Amazon (AMZN) Climbs to $249 on Multibillion-Dollar Corning Fiber Deal as AWS Reaccelerates to 28% — Analysts Eye $312
Amazon rose ~1.2% to around $249 after announcing a multiyear, multibillion-dollar optical fiber deal with Corning to power its US data centers, stabilizing after a pullback from its $279 52-week high | That's TradingNEWS
Key Points
- Amazon (AMZN) rose ~1.2% to ~$249 on a multiyear, multibillion-dollar Corning optical fiber deal for its US data centers, stabilizing after a pullback from its $279 high.
- Q1 2026 delivered $181.5B revenue (+17%), AWS at $37.6B (+28%, fastest in 15 quarters) with a $364B backlog, and the highest operating margin in company history.
- The stock trades at ~31x forward earnings near a three-year low; consensus target ~$312 (25% upside) with a $285-$350 range, while the $200B capex plan is the key debate.
Amazon (AMZN) is trading around $249 Monday, up roughly 1.2%, riding both the broad tech rebound and a headline of its own making.

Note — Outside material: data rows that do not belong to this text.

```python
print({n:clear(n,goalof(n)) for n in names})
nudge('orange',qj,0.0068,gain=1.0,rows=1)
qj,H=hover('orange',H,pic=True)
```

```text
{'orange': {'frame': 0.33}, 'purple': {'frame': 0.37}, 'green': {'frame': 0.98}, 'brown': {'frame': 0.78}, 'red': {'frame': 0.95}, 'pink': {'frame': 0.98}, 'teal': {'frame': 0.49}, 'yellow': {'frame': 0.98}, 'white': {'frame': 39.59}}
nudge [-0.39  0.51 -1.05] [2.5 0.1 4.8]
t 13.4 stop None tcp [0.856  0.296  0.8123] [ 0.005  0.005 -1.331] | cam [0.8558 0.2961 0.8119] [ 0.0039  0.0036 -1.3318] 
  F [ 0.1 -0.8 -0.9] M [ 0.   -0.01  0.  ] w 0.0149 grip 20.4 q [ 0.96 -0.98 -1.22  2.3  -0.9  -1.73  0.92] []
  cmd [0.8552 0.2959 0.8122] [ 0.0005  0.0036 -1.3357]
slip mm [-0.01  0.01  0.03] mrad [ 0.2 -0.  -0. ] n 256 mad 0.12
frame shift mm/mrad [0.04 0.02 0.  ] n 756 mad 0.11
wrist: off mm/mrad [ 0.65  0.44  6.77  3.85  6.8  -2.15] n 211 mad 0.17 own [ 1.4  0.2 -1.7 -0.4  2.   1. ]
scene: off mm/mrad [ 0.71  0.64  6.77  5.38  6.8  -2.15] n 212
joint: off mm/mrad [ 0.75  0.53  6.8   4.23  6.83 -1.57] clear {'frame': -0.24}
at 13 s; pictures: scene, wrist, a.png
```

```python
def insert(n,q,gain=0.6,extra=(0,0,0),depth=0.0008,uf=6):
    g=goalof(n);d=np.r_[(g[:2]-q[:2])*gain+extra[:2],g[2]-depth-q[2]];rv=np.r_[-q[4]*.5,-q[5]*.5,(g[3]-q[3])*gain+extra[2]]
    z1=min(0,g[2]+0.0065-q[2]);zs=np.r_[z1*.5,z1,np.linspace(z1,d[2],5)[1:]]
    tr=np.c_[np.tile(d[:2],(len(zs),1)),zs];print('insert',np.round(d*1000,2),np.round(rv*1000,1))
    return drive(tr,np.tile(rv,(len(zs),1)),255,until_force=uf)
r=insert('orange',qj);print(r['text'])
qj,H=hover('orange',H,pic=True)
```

Before the open, Amazon announced a multiyear, multibillion-dollar agreement to buy optical fiber, cable, and connectivity solutions from Corning (GLW) to power and connect its rapidly expanding US data centers. The deal sent Corning surging as much as 10%, while Amazon's own move was the steadier kind you'd expect from a $2.6 trillion company — a measured gain that nonetheless reinforced the single most important story around the stock: Amazon is spending unprecedented sums to build the physical backbone of artificial intelligence, and the market is trying to decide whether that spending pays off. The stock has pulled back from its 52-week high near $279 into the high $240s during the early-June tech correction, and Monday's bounce is the first sign of stabilization. The Corning deal doesn't move the needle on Amazon's financials directly, but it crystallizes the thesis the entire AMZN trade now hinges on.
Inside the Corning Deal: Buying the Plumbing of AI
The agreement is a textbook example of how the AI arms race is reshaping Amazon's capital priorities. Corning will supply the optical fiber and connectivity gear that links Amazon's data centers to the racks and chips inside them — the unglamorous but essential infrastructure that makes high-speed AI compute possible. Amazon is investing directly in expanding Corning's North Carolina manufacturing facilities, a move expected to create 1,000 new advanced manufacturing jobs plus hundreds of construction roles. It builds on Amazon's deep footprint in the state, where the company has invested more than $20 billion since 2010, employs over 26,000 people, and committed an additional $10 billion last year for new data centers. The strategic logic is clear: as AI workloads explode, the bottleneck isn't just chips, it's the connective tissue between them, and Amazon is locking up supply. Financial terms weren't disclosed, but the message to investors was loud — Amazon's data-center expansion is accelerating, not slowing, and it's willing to underwrite its own supply chain to keep pace.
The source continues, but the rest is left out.